No argument on record has been made yet of whether interim measures made in
the form of an ‘award’ would stand under enforcement procedures
on the basis of the New York Convention and no predictable outcome of such application
is feasible.
Injunctions
In 2006, a Ukrainian court for the first time granted an injunction, requesting
parties to refrain from participating in arbitration proceeding conducted abroad.
This injunction followed an earlier decision by the court, which invalidated
the main agreement, including the arbitration clause.
Criminal sanctions will apply to managers of companies that fail to abide by
the decision of a court of law, such as the anti-arbitration injunction.
Enforcement
Generally, a party seeking enforcement of a foreign arbitral award must turn
to the appropriate court at the location of the debtor within three years of
the making of the award. If the court is satisfied that there are no sufficient
grounds for refusal of recognition and enforcement of the award, it issues an
order allowing enforcement. This order can be appealed to an appellate court.
If enforcement of an award is allowed by a court order, such award is fully
enforceable as a judgment of a Ukrainian court, although problems may be encountered
at the execution stage. Although execution of national judgements is compulsory,
statistics on how many judgements are actually executed are not very encouraging.
In addition to the above problems, the following arbitration-hostile issues
have arisen in practice:
• confusion by the courts of arbitral awards and foreign judgment;
• no priority for the New York Convention and application of the bilateral
treaties on mutual legal assistance instead;
• unusually strict adherence to formalities of the award during enforcement;
• ‘ping-ponging’ of applications for years (the Court of Appeals
used to be the court of first instance and dealt with the initial application
for enforcement but this was changed in 2004, thereby introducing another layer
of courts); and
• wide application of public policy.
A noteworthy feature of Ukrainian regulation is that a debtor under a foreign arbitral award may, if the creditor uses the award to the detriment of the debtor, initiate proceedings to stop enforcement in Ukrainian jurisdiction. The case law on the record proves that the standard is not high in this regard.
Separability
The doctrine of separability applies to arbitration proceedings conducted in Ukraine under the ICA Law, although the doctrine has not yet fully found its way into further Ukrainian legislation and practice. Procedural and substantive norms of Civil and Commercial Code do not support the concept and practice has gone in the opposite direction.
Arbitration with the state
A party to over 70 BITs, Ukraine has also ratified the ICSID Convention in
2001. Investors have been quite active in using this facility and, to date,
six cases against Ukraine have been registered by the secretariat of the ICSID
alone. A few ad-hoc proceedings have taken place and a small number were conducted
under the auspices of the Stockholm Institute of International Arbitration.
Some disputes were settled and some awards have been issued.

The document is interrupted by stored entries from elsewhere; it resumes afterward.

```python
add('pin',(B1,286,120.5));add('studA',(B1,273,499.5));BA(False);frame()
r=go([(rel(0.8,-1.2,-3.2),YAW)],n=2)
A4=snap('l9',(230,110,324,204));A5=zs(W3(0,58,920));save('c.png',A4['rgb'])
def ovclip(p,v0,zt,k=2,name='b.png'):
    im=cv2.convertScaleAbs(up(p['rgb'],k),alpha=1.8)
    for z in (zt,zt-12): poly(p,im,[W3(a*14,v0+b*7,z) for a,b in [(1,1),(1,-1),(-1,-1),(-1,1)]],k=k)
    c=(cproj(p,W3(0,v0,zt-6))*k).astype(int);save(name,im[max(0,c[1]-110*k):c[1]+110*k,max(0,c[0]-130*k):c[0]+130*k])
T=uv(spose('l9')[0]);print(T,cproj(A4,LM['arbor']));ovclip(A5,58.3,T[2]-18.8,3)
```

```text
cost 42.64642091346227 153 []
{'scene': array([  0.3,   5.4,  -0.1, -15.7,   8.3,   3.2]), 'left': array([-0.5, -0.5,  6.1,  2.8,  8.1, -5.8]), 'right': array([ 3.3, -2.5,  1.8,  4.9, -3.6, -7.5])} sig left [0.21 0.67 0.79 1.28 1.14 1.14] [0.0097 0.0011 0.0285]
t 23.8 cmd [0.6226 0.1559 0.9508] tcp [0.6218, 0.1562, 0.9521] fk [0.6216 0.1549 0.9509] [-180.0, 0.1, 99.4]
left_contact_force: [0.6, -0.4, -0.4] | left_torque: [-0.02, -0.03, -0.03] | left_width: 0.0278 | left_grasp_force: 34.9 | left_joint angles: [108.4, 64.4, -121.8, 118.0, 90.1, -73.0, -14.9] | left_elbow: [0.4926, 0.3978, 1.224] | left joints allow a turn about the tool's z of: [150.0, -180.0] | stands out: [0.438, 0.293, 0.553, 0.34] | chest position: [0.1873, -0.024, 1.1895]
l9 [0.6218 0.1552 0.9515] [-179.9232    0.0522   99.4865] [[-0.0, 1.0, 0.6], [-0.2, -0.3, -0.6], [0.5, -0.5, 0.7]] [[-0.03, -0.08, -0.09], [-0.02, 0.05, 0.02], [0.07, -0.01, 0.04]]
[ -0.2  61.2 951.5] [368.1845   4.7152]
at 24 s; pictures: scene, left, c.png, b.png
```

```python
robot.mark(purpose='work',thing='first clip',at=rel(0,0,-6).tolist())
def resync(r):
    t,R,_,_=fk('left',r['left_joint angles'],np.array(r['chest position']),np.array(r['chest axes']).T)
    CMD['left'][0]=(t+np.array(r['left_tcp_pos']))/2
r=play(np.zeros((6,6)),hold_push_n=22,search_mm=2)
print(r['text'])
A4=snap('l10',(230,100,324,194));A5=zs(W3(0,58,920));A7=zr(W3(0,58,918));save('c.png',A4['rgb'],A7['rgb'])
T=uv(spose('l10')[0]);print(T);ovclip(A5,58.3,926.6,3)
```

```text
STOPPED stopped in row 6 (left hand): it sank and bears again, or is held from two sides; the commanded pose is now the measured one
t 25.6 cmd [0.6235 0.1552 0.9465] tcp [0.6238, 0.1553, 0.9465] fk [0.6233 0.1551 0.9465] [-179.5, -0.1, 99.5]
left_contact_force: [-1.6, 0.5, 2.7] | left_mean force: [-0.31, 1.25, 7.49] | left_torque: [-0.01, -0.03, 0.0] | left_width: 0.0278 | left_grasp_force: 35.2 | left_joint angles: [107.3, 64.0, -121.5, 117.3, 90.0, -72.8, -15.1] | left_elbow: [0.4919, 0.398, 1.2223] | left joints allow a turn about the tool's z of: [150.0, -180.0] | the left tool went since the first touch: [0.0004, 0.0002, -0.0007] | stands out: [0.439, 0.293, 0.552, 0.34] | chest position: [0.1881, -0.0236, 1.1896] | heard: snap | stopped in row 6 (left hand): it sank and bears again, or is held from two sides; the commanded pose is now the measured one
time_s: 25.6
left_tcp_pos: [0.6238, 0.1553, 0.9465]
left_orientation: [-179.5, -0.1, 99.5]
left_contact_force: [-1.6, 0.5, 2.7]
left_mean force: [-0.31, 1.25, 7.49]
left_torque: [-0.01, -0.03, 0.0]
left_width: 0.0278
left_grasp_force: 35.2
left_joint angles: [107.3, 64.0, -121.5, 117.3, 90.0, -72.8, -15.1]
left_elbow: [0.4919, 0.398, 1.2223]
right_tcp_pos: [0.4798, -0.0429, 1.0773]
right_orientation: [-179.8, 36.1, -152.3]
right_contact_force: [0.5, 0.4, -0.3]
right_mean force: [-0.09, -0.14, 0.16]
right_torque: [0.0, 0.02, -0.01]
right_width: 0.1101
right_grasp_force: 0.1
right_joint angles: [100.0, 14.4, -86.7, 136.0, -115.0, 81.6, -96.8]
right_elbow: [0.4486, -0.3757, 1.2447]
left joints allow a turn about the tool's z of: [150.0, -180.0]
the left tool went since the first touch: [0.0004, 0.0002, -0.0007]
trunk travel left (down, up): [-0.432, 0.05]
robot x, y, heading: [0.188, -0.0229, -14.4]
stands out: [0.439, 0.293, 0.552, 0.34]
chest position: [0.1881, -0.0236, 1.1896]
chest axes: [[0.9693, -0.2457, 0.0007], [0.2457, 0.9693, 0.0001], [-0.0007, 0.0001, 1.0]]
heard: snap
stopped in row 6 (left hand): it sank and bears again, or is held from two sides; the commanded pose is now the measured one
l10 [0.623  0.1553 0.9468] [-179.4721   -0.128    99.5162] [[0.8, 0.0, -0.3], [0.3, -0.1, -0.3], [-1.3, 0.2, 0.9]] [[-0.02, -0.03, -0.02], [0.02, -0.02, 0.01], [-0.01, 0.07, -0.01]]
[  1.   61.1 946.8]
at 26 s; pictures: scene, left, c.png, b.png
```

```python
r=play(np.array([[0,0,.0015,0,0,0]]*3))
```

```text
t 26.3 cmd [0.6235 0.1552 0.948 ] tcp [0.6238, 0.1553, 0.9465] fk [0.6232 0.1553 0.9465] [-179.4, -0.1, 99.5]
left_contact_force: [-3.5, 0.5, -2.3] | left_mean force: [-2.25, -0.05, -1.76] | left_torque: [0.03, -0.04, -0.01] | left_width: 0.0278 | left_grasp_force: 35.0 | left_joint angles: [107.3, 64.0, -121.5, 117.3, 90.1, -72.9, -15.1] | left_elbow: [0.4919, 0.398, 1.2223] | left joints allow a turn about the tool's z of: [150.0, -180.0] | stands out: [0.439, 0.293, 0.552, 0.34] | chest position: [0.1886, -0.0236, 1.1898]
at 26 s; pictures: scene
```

It is too early to see a trend regarding whether Ukraine will abide by ICSID
awards. Generally, however, the state has not experienced major problems with
the ICSID facility. Some other institutional and ad-hoc experiences have not
been very positive and have contributed to the formation of the arbitration
system described above.
* * *
One could conclude that Ukraine is, more often than not, an arbitration-unfriendly country. However, as Pierre Tercier noted in his ‘Emerging trends in ICC arbitration and the institution’s vision for the future’: “If arbitration is to prosper and provide the services expected, it must be based on trust. This is the keyword”. As the last 15 years suggest, the world of international arbitration has yet to earn the trust of the legal profession in Ukraine. As the country develops and players become familiar with the rules of the global game, the field and practice of international arbitration will grow and tendencies may perhaps change towards a friendlier approach.